Tedavi edilecek durumlara bağlı olarak seçilen spesifik nahiyelere, çok ince iğne uçları ile uygulanır .Önemli olan hazırlanan kokteylde kullanılan ilaçların farmakolojik özelliklerini, birbirleri ile olan etkileşimlerini ve yan tesir potansiyellerini yeterli bilmektir. Tedavinin seans sayısı, pratik yapılan bireye, meselenin kademesine ve enjeksiyonun yapılacağı nahiyeye bağlı olarak değişiklik göstermektedir.
Ağız yoluyla ya da kas yahut damar içine yapılan enjeksiyonlar yoluyla alınan ilaçların aldığınız ölçülerinin tümü her vakit ilgili gaye kesime kadar ulaşamamaktadır. Zira ilaçların emilimi sırasında bir kısmı emilemeden parçalanarak atılmaktadır. Bu yüzden alınan ilacın tesiri sonlu kalmaktadır. Ayrıyeten sistemik yolla alınan ilaçlar kan yoluyla tüm vücuda yayılabildiği için öteki organ ya da dokularımızı da etkileyecektir ve istenmeyen yan tesirler oluşabilecektir. Mezoterapide ise küçük ölçülerde yapılan mikroenjeksiyonlarla ilaçlar direkt olarak sorunlu nahiyeye verilir. Bu yolla tedaviden olumlu sonuçlar elde edebiliriz.
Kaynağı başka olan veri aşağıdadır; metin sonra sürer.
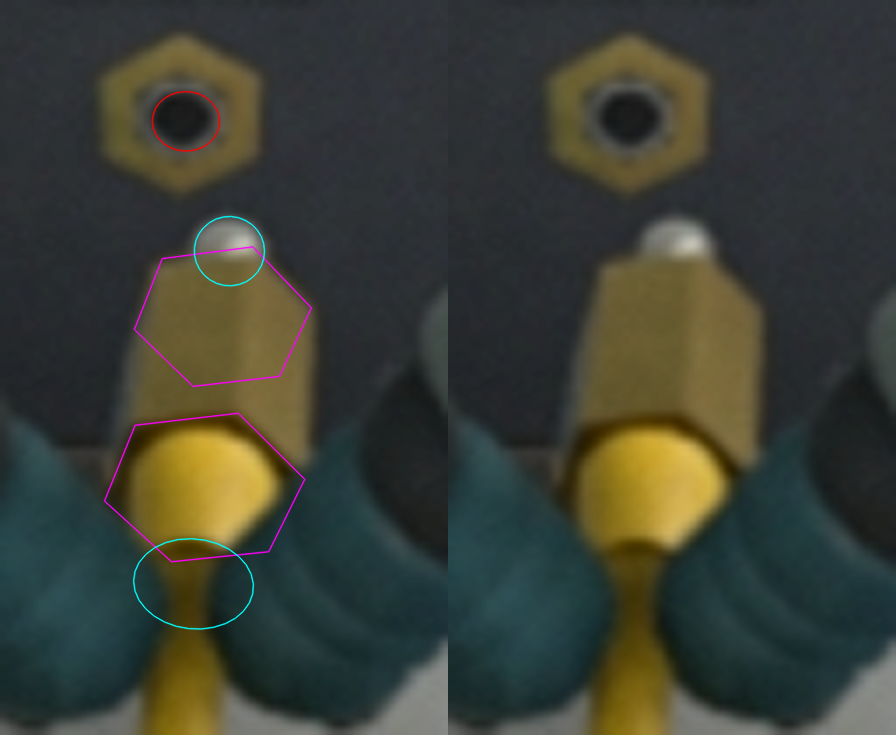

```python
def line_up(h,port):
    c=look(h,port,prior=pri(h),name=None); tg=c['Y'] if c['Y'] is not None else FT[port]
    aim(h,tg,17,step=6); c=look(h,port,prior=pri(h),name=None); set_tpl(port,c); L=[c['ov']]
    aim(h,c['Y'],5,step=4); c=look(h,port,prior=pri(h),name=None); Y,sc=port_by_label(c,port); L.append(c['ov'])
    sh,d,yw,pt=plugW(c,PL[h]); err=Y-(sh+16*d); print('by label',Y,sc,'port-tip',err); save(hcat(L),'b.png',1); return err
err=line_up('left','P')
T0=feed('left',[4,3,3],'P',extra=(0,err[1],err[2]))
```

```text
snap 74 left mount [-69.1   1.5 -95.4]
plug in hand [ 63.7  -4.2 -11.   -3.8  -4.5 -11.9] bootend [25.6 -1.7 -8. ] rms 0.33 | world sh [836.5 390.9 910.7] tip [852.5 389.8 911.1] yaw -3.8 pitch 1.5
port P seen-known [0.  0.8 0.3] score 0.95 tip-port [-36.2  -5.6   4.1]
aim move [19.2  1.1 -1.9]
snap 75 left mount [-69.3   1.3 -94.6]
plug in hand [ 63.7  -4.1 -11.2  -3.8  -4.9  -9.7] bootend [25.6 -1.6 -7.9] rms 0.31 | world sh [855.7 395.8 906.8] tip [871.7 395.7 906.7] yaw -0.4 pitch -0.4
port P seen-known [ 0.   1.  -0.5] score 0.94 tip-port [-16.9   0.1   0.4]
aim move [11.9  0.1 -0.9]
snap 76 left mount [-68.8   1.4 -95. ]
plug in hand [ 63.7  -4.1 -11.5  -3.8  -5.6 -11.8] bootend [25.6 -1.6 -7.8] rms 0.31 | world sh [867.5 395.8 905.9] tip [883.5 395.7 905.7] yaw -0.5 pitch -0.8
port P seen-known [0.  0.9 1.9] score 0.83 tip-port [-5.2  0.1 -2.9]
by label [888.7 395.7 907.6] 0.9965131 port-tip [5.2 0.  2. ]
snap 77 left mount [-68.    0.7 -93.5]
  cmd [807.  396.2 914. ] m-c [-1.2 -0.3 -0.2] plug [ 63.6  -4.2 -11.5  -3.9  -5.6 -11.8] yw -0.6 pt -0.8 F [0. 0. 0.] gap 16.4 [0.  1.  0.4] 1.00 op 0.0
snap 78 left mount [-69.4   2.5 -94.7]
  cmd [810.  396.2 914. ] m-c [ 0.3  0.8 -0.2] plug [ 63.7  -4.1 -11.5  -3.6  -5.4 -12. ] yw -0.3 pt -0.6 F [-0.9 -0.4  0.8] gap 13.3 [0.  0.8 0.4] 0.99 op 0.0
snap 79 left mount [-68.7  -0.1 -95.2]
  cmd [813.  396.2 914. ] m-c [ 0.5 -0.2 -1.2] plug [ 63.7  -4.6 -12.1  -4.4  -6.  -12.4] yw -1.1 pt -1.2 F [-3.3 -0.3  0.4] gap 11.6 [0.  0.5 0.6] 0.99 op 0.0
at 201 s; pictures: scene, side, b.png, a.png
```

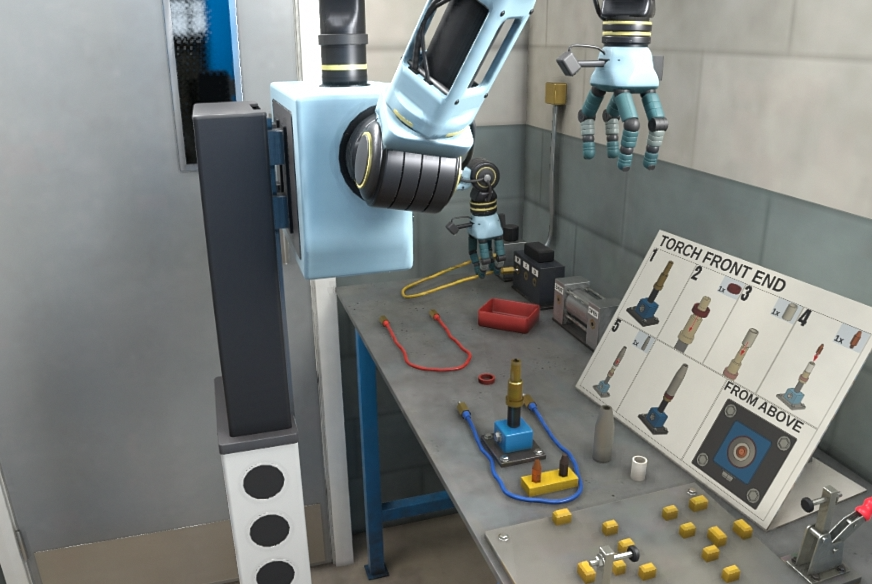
Tedavi edilecek durumlara bağlı olarak seçilen spesifik nahiyelere, çok ince iğne uçları ile uygulanır .Önemli olan hazırlanan kokteylde kullanılan ilaçların farmakolojik özelliklerini, birbirleri ile olan etkileşimlerini ve yan tesir potansiyellerini yeterli bilmektir. Tedavinin seans sayısı, pratik yapılan bireye, meselenin kademesine ve enjeksiyonun yapılacağı nahiyeye bağlı olarak değişiklik göstermektedir.